Rungstedlund, la casa de Karen Blixen

Me enamoré de la obra de Blixen gracias a «Memorias de África», película que he visto varias veces y que siempre consigue emocionarme. No, no es solamente por la excelente interpretación de Meryl Streep y de Robert Redford. Es por la atmósfera que la escritora ha sabido recrear. Por esa nostalgia que impregna cada línea de su narración, por la emoción serena y contenida que supo transmitirnos y que la película ha sabido fielmente reflejar.

Hace dos meses volé a Copenhague y propuse a mi acompañante -gran admirador de la escritora-  visitar el museo Blixen. Recibimos información precisa sobre cómo ir a Kyst, un pueblecito en la costa de Oresund, al norte de Copenhague, y sobre cómo llegar a Rungstedlund, la casa natal de Isak Dinesen. Allí vivió los últimos años de su vida y es allí donde reposa para siempre en una tumba sencilla que nosotros no quisimos visitar esta vez. A veces es preferible no desvelar todos los misterios de una vez y es mejor quedarnos con el deseo de volver a los lugares que nos atraen. Solamente por el placer de disfrutar de nuevo las cosas y rescatar sensaciones compartidas. Queda pendiente una segunda visita a Rungstedlund para visitar la tumba de Blixen.


Casa de Karen Blixen

Entramos en la casa con los pies protegidos, para no dañar el suelo con nuestras pisadas. 

Contemplamos cada detalle con admiración: las pequeñas máquinas de escribir, las plumas con las que redactaba sus manuscritos, los cuadros que pintó… Sus libros, sus fotografías. Libros que ella seguramente habría leído decenas de veces, fotografías en las que quedó inmortalizada su sonrisa, la aparente fragilidad de la mujer que mira al mundo desde un tiempo pasado que fue. Una fragilidad que la intensidad de sus ojos desmiente con rotundidad.  

Desde las ventanas de la casa nos asomamos a un terreno verde lleno de suave hierba. El verdor rodea un estanque junto a un puente que contemplamos  un instante y que no nos decidimos a cruzar. 

Arriba, en la habitación de Karen Blixen, hay una cama pequeña, un baúl para la ropa sobre el que vemos colgado un vestido blanco largo. Un vestido que parece haberse quedado ahí, recién planchado, a la espera de que vuelva la mujer que un día lo vistió.

Sobre la mesilla de la habitación, libros, una taza de porcelana y una pequeña máquina de escribir. Un sillón junto a la ventana desde la que contemplar el mar y escribir. Porque las ventanas de esa parte de la casa dan al mar. Y sobre el agua, se mecen lánguidamente los barcos atracados.

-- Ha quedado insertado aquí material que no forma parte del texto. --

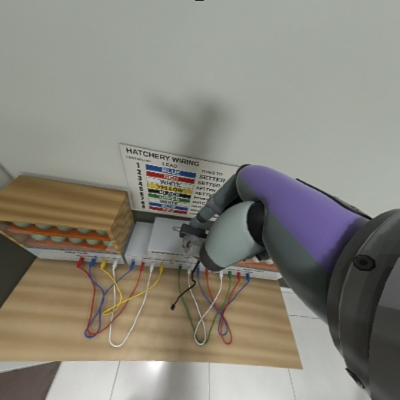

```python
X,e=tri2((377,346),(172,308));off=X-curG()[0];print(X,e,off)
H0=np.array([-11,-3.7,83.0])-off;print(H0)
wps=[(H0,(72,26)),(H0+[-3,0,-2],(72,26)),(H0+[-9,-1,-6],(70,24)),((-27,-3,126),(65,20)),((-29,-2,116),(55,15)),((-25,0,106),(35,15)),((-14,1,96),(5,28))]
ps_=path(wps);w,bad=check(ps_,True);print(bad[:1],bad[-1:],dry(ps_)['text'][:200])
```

Al salir, nos quedamos un momento contemplando el horizonte. Los ojos se nos llenaron de un infinito gris. Un viento helado nos acuchillaba la cara y arrebató uno de los guantes de mi acompañante: se escapó volando sobre la acera, como si quisiera huir de nosotros. Al final, conseguimos rescatarlo y nos reímos como dos niños felices. 

Cuando nos volvimos a mirar por última vez la casa de la más grande de las escritoras danesas contemporáneas, la casa de Karen Blixen, el viento agitaba el mar. Nosotros nos quedamos en silencio. Con todo el mar agitado en la mirada.